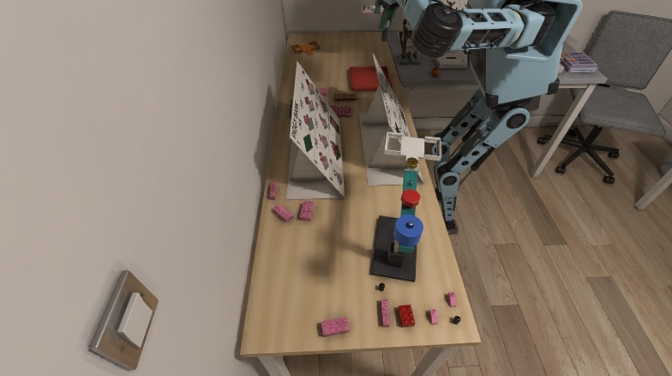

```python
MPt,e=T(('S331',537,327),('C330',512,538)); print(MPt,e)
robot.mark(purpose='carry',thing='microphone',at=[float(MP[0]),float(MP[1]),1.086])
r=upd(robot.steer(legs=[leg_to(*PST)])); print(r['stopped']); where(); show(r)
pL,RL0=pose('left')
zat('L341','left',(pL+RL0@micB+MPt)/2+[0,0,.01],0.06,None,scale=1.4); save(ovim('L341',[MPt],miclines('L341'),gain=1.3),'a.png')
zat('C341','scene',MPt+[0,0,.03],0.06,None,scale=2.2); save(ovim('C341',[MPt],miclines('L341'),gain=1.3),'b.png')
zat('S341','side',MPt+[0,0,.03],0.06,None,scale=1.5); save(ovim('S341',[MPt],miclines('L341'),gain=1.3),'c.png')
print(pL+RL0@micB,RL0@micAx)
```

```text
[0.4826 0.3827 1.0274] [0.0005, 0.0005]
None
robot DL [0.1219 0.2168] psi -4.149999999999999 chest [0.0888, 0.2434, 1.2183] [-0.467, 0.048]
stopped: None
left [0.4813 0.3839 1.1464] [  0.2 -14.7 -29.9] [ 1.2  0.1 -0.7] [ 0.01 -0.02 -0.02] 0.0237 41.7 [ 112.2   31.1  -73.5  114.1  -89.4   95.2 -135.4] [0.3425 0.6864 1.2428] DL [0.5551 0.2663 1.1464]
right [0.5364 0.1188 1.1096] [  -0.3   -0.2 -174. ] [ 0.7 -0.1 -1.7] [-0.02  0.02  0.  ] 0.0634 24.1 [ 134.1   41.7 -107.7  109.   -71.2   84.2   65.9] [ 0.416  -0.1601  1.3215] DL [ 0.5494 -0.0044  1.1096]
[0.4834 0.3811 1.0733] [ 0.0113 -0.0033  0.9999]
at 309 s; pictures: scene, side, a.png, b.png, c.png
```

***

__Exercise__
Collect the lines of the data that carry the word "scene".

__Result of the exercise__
zat('C341','scene',MPt+[0,0,.03],0.06,None,scale=2.2); save(ovim('C341',[MPt],miclines('L341'),gain=1.3),'b.png')
at 309 s; pictures: scene, side, a.png, b.png, c.png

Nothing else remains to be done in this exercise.